Certain industries have developed several channels to measure how customers use their services, for example, marketing and banking. But is data still operating in silos? If so, then the value of the data is completely undermined by its isolated use. Data generates the most value for organisations when it synthesises with other information from different sources to give a complete business picture. Naturally, performing such a task is not easy. However, SAS analytics products are designed to integrate data from different sources, which makes the process easier. An excellent example is SAS 360 Intelligence, which is designed to give marketers a comprehensive view of customer actions.
Having your finger on the pulse of the industry is one of the most important duties a data analyst has. The industry is always changing with new technologies used to improve what analytics can do. In the past, analytics could only describe what is happening, but now it can even predict the future in the form of predictive analytics. AI is expected to change analytics even further thanks to machine learning and natural language processing, which will allow the tech to make decisions without the need for human input. As you can imagine, this will transform how professionals operate.

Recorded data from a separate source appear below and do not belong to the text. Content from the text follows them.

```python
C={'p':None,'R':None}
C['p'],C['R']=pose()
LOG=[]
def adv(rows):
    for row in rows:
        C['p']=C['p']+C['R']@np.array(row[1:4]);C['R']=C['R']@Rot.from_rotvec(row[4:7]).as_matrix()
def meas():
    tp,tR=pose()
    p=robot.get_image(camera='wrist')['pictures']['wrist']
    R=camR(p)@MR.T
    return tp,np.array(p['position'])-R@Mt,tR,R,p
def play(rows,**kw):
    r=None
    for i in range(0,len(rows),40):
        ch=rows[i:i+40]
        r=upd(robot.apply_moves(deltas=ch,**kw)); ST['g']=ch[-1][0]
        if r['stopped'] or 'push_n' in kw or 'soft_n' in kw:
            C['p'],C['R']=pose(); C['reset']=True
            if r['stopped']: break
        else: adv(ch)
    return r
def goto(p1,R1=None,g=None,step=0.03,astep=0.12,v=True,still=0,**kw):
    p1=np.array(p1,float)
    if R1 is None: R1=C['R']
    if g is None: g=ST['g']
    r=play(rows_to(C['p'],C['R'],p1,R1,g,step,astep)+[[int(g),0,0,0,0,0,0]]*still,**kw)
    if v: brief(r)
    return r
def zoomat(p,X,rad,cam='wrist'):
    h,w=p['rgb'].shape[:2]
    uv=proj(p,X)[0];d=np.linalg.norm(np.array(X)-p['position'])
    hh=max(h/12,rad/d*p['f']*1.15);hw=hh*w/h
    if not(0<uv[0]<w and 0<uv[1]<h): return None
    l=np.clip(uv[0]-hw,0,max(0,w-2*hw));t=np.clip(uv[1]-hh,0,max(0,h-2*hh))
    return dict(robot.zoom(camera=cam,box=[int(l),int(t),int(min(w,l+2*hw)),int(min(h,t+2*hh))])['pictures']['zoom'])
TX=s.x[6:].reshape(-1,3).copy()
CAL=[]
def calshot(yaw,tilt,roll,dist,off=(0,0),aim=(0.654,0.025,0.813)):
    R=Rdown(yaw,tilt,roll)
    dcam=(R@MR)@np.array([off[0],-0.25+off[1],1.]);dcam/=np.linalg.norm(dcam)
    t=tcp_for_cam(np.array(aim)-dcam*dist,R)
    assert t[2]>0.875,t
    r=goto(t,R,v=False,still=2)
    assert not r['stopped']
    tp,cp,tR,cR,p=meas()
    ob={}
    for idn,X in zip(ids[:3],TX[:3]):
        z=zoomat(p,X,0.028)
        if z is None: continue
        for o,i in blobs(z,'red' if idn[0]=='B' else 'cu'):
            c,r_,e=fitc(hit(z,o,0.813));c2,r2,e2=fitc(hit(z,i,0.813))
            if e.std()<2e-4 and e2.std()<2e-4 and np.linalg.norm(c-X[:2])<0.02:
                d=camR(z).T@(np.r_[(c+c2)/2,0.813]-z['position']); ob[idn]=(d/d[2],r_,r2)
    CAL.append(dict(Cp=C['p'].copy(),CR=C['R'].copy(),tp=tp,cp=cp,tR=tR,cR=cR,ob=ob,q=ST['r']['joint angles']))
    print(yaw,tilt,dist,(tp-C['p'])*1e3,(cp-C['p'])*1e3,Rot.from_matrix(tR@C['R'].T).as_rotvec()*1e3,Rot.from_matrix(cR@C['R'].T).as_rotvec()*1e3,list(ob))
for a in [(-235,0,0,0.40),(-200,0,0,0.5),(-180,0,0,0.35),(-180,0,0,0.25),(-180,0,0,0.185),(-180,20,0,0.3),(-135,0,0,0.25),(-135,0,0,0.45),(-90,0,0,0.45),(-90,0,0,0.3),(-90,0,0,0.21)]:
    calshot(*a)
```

SAS consultants should always examine their data analysis strategy to make sure they are providing services with the most value possible. Adjusting a strategy includes changing practices or adopting the latest technology to meet client demands. Sometimes, changing practices and incorporating technology is the same, as is the case with on-demand analytics services. On-demand services are made possible thanks to cloud technology and customer interest in analytics services, as and when they need it. On-demand consulting allows consultants, like ours, to provide data analytics services to companies in different parts of the world, making analytics more accessible and convenient than ever before.